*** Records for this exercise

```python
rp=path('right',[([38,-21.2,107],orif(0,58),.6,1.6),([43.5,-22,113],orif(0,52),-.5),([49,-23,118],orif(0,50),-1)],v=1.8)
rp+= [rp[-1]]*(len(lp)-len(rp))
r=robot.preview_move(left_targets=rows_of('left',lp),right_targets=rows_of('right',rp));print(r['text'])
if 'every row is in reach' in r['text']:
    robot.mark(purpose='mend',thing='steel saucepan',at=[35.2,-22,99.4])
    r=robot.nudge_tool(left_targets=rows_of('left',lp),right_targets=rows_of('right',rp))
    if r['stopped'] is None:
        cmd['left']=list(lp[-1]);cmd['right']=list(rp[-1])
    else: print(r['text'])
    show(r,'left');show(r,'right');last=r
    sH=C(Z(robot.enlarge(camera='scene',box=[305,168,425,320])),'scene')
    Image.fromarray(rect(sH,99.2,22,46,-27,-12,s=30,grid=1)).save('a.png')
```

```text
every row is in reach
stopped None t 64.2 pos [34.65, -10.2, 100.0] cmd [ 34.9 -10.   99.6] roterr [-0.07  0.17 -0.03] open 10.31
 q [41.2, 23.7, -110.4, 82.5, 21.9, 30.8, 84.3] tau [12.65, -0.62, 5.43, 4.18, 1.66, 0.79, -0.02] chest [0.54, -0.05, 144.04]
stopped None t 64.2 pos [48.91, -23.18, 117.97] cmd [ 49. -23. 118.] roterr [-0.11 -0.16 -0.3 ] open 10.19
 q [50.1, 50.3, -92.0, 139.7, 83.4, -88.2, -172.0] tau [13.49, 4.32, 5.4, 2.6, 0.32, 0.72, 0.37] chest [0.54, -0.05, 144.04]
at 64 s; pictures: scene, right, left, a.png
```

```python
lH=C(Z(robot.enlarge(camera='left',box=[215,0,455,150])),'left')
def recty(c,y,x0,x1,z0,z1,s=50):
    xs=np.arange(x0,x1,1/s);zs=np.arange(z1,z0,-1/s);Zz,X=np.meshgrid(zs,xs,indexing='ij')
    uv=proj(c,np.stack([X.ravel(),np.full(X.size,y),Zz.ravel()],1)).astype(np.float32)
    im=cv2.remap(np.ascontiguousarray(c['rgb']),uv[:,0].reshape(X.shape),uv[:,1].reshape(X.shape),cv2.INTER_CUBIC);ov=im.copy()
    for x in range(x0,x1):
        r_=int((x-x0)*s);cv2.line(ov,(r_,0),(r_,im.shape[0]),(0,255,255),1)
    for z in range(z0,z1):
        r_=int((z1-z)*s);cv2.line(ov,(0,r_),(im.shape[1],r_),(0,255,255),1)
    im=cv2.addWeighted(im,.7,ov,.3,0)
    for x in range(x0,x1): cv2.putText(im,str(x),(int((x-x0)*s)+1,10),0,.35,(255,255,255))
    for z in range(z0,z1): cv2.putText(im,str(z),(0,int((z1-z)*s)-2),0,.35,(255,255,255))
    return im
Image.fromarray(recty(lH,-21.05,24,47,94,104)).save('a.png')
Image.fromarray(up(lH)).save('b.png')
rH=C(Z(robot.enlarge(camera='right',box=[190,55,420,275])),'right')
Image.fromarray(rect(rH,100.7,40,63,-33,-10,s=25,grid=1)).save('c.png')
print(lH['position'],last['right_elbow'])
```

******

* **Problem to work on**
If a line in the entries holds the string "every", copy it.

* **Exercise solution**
if 'every row is in reach' in r['text']:
every row is in reach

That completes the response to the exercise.